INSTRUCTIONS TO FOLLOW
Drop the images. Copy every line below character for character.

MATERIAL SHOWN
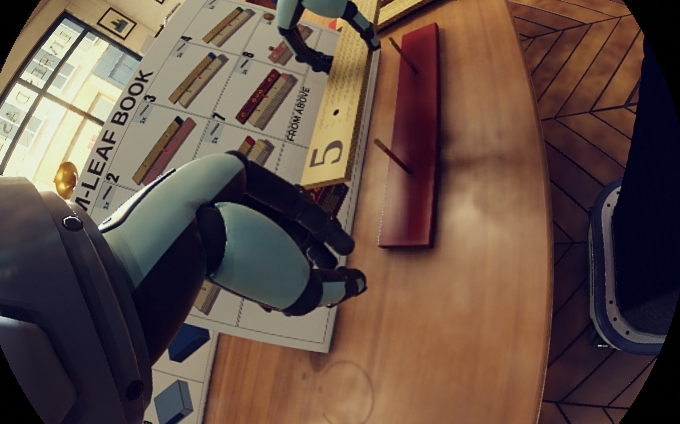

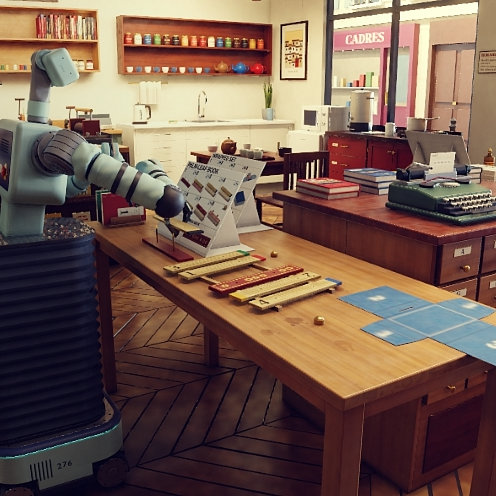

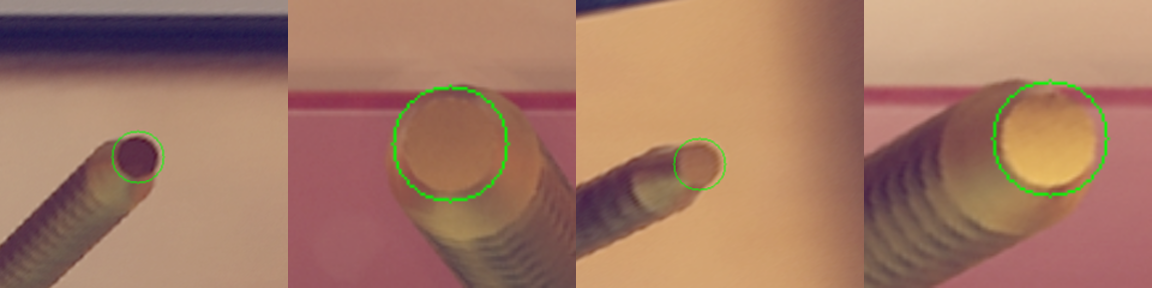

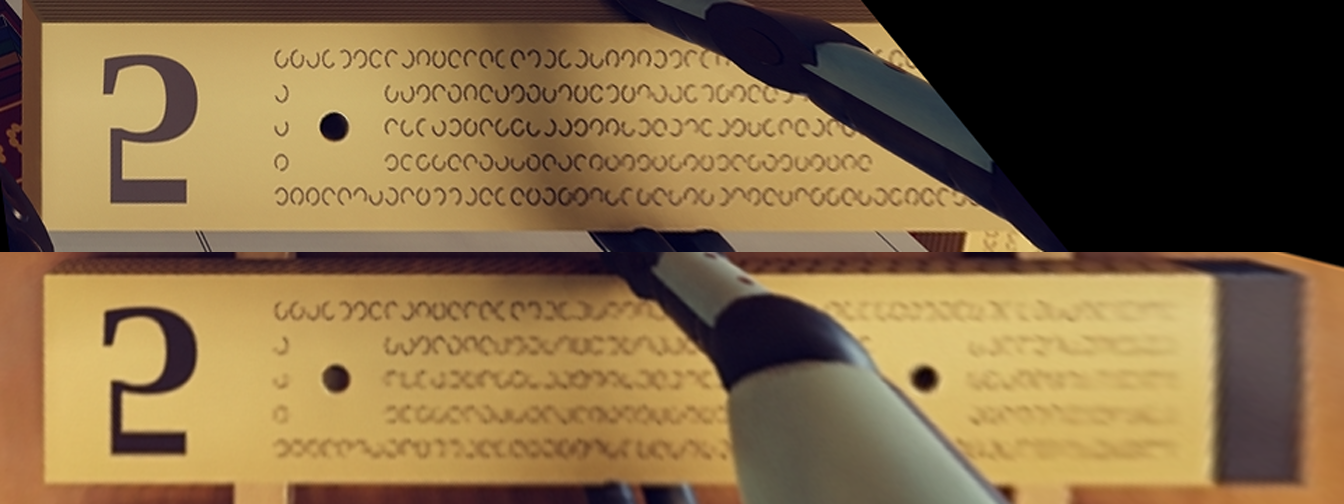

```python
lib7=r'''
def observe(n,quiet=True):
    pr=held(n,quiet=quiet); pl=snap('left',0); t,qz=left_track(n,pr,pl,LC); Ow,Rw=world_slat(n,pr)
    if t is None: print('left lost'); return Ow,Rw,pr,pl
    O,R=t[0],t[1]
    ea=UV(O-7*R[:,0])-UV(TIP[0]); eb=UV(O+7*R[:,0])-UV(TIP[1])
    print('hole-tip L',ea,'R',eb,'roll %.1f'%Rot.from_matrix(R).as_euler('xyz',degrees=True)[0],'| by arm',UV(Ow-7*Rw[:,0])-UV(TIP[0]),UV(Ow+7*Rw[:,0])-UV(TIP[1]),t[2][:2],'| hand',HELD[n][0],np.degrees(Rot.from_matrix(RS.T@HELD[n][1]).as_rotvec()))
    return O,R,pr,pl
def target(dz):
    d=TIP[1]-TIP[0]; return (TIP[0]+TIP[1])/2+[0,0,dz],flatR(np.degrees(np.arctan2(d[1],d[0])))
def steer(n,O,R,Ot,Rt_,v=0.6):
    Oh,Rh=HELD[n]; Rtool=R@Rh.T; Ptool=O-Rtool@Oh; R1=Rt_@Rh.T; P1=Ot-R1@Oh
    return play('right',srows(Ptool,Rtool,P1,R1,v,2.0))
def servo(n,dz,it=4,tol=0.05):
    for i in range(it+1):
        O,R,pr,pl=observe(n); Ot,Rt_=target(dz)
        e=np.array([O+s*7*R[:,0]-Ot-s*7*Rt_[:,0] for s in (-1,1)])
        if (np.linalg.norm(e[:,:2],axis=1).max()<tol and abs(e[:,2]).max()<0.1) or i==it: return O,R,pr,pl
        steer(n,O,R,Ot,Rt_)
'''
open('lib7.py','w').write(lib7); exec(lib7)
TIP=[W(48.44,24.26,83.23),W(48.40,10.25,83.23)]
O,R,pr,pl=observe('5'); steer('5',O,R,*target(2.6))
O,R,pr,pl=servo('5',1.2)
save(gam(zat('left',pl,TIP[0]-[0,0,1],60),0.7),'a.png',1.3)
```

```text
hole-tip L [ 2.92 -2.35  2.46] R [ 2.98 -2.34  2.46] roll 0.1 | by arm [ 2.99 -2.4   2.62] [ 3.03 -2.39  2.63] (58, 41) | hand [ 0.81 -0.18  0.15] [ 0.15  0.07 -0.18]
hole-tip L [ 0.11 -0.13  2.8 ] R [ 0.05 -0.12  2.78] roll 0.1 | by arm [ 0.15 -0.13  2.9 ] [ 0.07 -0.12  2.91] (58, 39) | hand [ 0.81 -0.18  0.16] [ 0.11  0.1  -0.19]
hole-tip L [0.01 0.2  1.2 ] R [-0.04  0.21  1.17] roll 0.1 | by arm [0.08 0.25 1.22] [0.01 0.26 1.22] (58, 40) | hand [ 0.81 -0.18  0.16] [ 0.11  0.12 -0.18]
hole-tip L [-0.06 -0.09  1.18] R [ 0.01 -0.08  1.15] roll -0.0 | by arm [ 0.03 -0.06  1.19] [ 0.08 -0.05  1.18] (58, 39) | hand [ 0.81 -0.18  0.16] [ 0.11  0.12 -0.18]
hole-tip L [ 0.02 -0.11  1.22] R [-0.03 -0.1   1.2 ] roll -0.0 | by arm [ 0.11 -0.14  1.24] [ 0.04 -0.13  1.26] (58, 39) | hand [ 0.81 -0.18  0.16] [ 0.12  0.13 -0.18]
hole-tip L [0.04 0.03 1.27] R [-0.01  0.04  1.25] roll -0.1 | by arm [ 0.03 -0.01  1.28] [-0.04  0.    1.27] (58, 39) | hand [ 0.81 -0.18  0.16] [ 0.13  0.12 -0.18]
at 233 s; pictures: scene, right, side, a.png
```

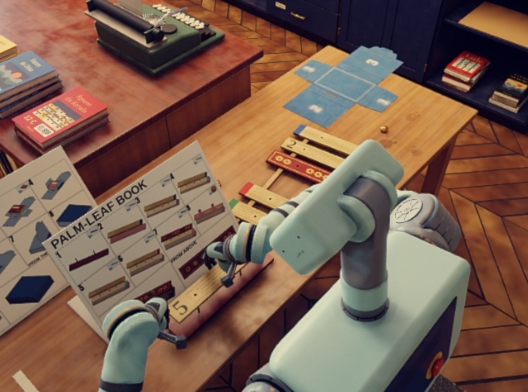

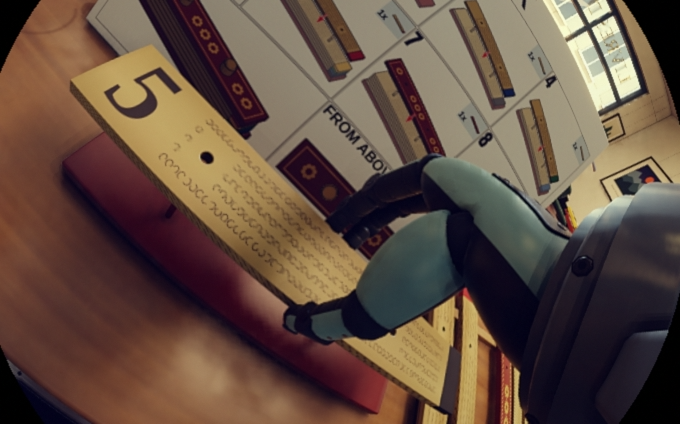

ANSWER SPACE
```python
lib7=r'''
def observe(n,quiet=True):
    pr=held(n,quiet=quiet); pl=snap('left',0); t,qz=left_track(n,pr,pl,LC); Ow,Rw=world_slat(n,pr)
    if t is None: print('left lost'); return Ow,Rw,pr,pl
    O,R=t[0],t[1]
    ea=UV(O-7*R[:,0])-UV(TIP[0]); eb=UV(O+7*R[:,0])-UV(TIP[1])
    print('hole-tip L',ea,'R',eb,'roll %.1f'%Rot.from_matrix(R).as_euler('xyz',degrees=True)[0],'| by arm',UV(Ow-7*Rw[:,0])-UV(TIP[0]),UV(Ow+7*Rw[:,0])-UV(TIP[1]),t[2][:2],'| hand',HELD[n][0],np.degrees(Rot.from_matrix(RS.T@HELD[n][1]).as_rotvec()))
    return O,R,pr,pl
def target(dz):
    d=TIP[1]-TIP[0]; return (TIP[0]+TIP[1])/2+[0,0,dz],flatR(np.degrees(np.arctan2(d[1],d[0])))
def steer(n,O,R,Ot,Rt_,v=0.6):
    Oh,Rh=HELD[n]; Rtool=R@Rh.T; Ptool=O-Rtool@Oh; R1=Rt_@Rh.T; P1=Ot-R1@Oh
    return play('right',srows(Ptool,Rtool,P1,R1,v,2.0))
def servo(n,dz,it=4,tol=0.05):
    for i in range(it+1):
        O,R,pr,pl=observe(n); Ot,Rt_=target(dz)
        e=np.array([O+s*7*R[:,0]-Ot-s*7*Rt_[:,0] for s in (-1,1)])
        if (np.linalg.norm(e[:,:2],axis=1).max()<tol and abs(e[:,2]).max()<0.1) or i==it: return O,R,pr,pl
        steer(n,O,R,Ot,Rt_)
'''
open('lib7.py','w').write(lib7); exec(lib7)
TIP=[W(48.44,24.26,83.23),W(48.40,10.25,83.23)]
O,R,pr,pl=observe('5'); steer('5',O,R,*target(2.6))
O,R,pr,pl=servo('5',1.2)
save(gam(zat('left',pl,TIP[0]-[0,0,1],60),0.7),'a.png',1.3)
```

```text
hole-tip L [ 2.92 -2.35  2.46] R [ 2.98 -2.34  2.46] roll 0.1 | by arm [ 2.99 -2.4   2.62] [ 3.03 -2.39  2.63] (58, 41) | hand [ 0.81 -0.18  0.15] [ 0.15  0.07 -0.18]
hole-tip L [ 0.11 -0.13  2.8 ] R [ 0.05 -0.12  2.78] roll 0.1 | by arm [ 0.15 -0.13  2.9 ] [ 0.07 -0.12  2.91] (58, 39) | hand [ 0.81 -0.18  0.16] [ 0.11  0.1  -0.19]
hole-tip L [0.01 0.2  1.2 ] R [-0.04  0.21  1.17] roll 0.1 | by arm [0.08 0.25 1.22] [0.01 0.26 1.22] (58, 40) | hand [ 0.81 -0.18  0.16] [ 0.11  0.12 -0.18]
hole-tip L [-0.06 -0.09  1.18] R [ 0.01 -0.08  1.15] roll -0.0 | by arm [ 0.03 -0.06  1.19] [ 0.08 -0.05  1.18] (58, 39) | hand [ 0.81 -0.18  0.16] [ 0.11  0.12 -0.18]
hole-tip L [ 0.02 -0.11  1.22] R [-0.03 -0.1   1.2 ] roll -0.0 | by arm [ 0.11 -0.14  1.24] [ 0.04 -0.13  1.26] (58, 39) | hand [ 0.81 -0.18  0.16] [ 0.12  0.13 -0.18]
hole-tip L [0.04 0.03 1.27] R [-0.01  0.04  1.25] roll -0.1 | by arm [ 0.03 -0.01  1.28] [-0.04  0.    1.27] (58, 39) | hand [ 0.81 -0.18  0.16] [ 0.13  0.12 -0.18]
at 233 s; pictures: scene, right, side, a.png
```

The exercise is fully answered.